К. Морескини. Глава девятая. Христианская греческая философия в VI и VII веках. I. Псевдо-Дионисий Ареопагит 8. Мистическое учение / История патристической философии

Claudio Moreschini. Storia della filosofia patristica.
Brescia, Editrice Marcelliana, 2004.

Перевод с итальянского Л. П. Горбуновой
Редакция перевода, богословская редакция,
примечания иерея Михаила Асмуса
Редакция перевода, философская редакция,
унификация терминологии, сверка и перевод латинских
и греческих текстов монаха Диодора Ларионова

 

 

Уже отмечалось, как последовательное использование апофатического метода, посредством которого познается не что есть Бог, но только то, чем Он не является, с неизбежностью разрешается в неведение и в безмолвие и как, следовательно, знание о Боге совпадает с незнанием о Нем. Сообразно с принципом, сформулированным Аристотелем и усвоенным неоплатонизмом, познание может иметь место только между подобными реальностями, поэтому тот, кто хочет соединиться с Богом, Который в Своем трансцендентном пребывании есть абсолютное единство, превосходящее Единое и ум, должен стать Ему подобным, превзойдя собственный ум, и свести себя ко всецелому единству. Мистическое единение, которое ради достижения неведения предполагает успокоение или прекращение любой мысленной активности и любой формы рационального познания («О божественных именах», I 1; IV 11; VII 3, «О мистическом богословии», I 1, 3), есть состояние, высшее по отношению к мысли и к уму («О божественных именах», I 4), и характеризуется сведением к единству всех способностей души. Во время мистического единения человеческий ум утрачивает собственную самотождественность и более не принадлежит самому себе, но только предмету желания, его к себе привлекшего в качестве абсолютной красоты и причины возвращения («О божественных именах»; III 2, IV 13).

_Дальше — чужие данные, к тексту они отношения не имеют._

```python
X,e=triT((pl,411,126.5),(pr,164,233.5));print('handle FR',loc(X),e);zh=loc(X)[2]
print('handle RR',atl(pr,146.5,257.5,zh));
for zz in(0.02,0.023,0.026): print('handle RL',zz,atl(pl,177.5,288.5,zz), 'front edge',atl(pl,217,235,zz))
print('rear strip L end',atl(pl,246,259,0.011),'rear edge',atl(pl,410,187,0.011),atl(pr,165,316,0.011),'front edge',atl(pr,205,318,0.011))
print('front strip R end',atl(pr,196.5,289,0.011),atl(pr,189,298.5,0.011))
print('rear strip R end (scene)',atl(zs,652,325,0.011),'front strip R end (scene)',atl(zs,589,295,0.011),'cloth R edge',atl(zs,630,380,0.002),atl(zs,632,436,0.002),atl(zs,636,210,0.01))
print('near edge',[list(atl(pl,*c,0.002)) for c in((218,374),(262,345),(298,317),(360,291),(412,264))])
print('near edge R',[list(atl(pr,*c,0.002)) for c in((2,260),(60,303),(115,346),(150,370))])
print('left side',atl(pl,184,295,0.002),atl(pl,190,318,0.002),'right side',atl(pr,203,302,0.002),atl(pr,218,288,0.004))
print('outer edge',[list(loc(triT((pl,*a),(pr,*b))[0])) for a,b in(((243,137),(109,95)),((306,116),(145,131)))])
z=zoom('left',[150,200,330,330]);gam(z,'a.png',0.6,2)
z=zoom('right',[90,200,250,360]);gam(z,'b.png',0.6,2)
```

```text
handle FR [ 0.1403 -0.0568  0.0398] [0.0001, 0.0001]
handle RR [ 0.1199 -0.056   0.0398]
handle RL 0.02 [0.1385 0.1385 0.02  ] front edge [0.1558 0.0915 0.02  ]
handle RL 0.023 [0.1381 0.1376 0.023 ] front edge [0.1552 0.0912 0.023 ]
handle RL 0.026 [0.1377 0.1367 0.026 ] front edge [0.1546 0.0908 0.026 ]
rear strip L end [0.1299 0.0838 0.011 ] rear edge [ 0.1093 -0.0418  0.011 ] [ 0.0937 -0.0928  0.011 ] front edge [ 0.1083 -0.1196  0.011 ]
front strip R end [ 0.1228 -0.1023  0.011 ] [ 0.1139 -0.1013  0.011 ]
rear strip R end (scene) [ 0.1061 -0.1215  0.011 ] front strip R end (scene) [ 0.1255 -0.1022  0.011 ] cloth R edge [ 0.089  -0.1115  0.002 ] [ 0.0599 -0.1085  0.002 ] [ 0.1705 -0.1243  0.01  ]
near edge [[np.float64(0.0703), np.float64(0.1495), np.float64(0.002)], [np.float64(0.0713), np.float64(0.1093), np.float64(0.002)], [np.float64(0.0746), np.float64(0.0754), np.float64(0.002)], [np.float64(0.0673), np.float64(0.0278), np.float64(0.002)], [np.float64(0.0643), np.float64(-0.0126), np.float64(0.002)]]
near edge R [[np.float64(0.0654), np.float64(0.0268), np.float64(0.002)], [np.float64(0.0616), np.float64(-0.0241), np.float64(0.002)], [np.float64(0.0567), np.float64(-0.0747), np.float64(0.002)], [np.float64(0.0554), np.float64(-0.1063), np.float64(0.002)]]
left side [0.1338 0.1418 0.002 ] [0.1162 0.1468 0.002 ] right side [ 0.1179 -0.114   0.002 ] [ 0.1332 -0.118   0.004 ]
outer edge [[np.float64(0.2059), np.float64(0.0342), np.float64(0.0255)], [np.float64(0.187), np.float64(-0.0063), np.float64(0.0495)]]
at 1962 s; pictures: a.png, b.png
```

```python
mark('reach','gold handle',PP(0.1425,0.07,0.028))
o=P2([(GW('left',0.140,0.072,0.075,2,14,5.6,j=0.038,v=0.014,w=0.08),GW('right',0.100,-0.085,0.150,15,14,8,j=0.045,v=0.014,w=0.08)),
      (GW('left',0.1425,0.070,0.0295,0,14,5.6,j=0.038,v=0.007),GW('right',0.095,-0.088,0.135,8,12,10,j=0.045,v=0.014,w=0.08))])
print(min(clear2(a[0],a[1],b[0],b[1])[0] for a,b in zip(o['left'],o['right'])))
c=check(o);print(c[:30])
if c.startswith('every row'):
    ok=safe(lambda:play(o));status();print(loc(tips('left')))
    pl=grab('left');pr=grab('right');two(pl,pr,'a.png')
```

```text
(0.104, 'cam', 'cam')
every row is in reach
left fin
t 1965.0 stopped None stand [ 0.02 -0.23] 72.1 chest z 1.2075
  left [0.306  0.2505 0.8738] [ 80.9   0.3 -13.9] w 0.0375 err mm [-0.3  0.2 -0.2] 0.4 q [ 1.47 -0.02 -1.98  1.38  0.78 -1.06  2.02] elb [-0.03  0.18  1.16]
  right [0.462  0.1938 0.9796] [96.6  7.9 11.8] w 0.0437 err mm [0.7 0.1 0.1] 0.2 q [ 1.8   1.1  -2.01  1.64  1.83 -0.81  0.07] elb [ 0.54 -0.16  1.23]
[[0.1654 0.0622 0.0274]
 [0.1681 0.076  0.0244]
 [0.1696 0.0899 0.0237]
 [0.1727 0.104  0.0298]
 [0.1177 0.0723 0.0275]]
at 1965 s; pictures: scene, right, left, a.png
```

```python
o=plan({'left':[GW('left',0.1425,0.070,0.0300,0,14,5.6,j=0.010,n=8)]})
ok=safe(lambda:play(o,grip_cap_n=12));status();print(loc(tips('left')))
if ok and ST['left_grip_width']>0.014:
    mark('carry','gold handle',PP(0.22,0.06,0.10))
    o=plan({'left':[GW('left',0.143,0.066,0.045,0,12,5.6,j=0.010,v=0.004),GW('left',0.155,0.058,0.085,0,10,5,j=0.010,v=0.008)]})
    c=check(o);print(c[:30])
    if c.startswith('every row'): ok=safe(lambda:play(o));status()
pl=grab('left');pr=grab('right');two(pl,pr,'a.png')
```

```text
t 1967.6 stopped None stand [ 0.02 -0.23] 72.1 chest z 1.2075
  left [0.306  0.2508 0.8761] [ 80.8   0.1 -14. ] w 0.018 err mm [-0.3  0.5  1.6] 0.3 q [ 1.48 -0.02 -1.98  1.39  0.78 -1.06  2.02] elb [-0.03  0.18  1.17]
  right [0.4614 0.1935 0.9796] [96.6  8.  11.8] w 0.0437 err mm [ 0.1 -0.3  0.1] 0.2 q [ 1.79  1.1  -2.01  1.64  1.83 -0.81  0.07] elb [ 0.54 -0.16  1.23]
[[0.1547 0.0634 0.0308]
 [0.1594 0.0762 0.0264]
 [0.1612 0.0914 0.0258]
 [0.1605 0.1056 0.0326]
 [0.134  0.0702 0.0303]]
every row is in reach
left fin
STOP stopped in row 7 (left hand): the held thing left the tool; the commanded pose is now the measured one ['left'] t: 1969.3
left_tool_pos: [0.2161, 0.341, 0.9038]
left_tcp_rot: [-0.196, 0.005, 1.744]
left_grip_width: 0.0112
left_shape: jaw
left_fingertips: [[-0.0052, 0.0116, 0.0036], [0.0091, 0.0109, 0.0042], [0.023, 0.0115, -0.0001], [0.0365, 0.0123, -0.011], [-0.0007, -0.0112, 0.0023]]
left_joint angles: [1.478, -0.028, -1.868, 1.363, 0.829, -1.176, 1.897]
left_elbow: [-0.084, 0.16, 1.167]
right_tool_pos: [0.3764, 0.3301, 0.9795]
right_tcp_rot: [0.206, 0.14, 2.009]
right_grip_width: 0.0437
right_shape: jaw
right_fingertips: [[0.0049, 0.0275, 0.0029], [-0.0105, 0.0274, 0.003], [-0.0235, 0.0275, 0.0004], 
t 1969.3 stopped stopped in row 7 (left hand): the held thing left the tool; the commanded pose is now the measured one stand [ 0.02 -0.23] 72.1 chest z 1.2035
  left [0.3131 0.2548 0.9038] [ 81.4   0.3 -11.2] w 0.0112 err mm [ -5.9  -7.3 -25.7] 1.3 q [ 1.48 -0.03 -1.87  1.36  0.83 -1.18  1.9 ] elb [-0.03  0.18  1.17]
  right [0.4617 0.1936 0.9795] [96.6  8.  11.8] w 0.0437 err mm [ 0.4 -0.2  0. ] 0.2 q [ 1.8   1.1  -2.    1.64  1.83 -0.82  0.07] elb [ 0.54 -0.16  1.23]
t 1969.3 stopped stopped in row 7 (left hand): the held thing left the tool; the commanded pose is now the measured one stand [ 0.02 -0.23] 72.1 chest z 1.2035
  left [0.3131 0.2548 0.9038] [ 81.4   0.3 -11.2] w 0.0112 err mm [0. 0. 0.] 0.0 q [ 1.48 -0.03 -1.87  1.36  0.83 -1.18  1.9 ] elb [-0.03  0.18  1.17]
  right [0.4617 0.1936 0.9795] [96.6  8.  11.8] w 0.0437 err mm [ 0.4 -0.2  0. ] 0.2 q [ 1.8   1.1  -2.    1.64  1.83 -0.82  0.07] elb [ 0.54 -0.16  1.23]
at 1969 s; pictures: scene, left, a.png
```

Последовательное восхождение человеческого ума к Богу символизируется в Священном Писании восхождением Моисея на гору Синай, описанным в I главе «Мистического богословия» (этот мотив присутствует уже у Филона и имеет долгую историю в патристической мысли): очищение, которому Моисей подвергается предварительно, есть символ очищения, необходимого для достижения высшего знания; звуки, которые он слышит, и сияние, которое он видит при начале восхождения, суть символы различных знаний, основывающихся либо на чувствах, либо на разуме; мрак, в который он вступает и который окутывает его, есть символ всецелого неведения (человеческий ум погружается в него в конце исследования, состоящего в «абстрагировании», или «отрицании»), а ослепительный свет, проступающий во мраке, есть, наконец, символ сверхсущественного знания, присущего мистическому единению, которое оставляет позади себя всякую чувственную и мысленную активность, не смешиваясь с сиянием, которое было видно до того.

Как это происходит и в неоплатонизме, это мистическое единение происходит без посредника. Даже если в некоторых местах Псевдо-Дионисий и признает роль Иисуса в рамках процесса приближения к Первоначалу, объективно следует признать, что эта роль выглядит у него довольно незначительной по сравнению с той, которая отмечается у Климента, у Оригена и у Григория Нисского. Не только идея прямого — без посредников — соединения человеческого ума с Богом, но также и идея перехода рационального познания в неведение, идея превосходства мистического единения над мыслью и над познанием, сведения себя к единству и полному отождествлению человеческого ума с предметом его желания образуют мистическое учение Псевдо-Дионисия, которое несет на себе неизгладимую печать неоплатонизма.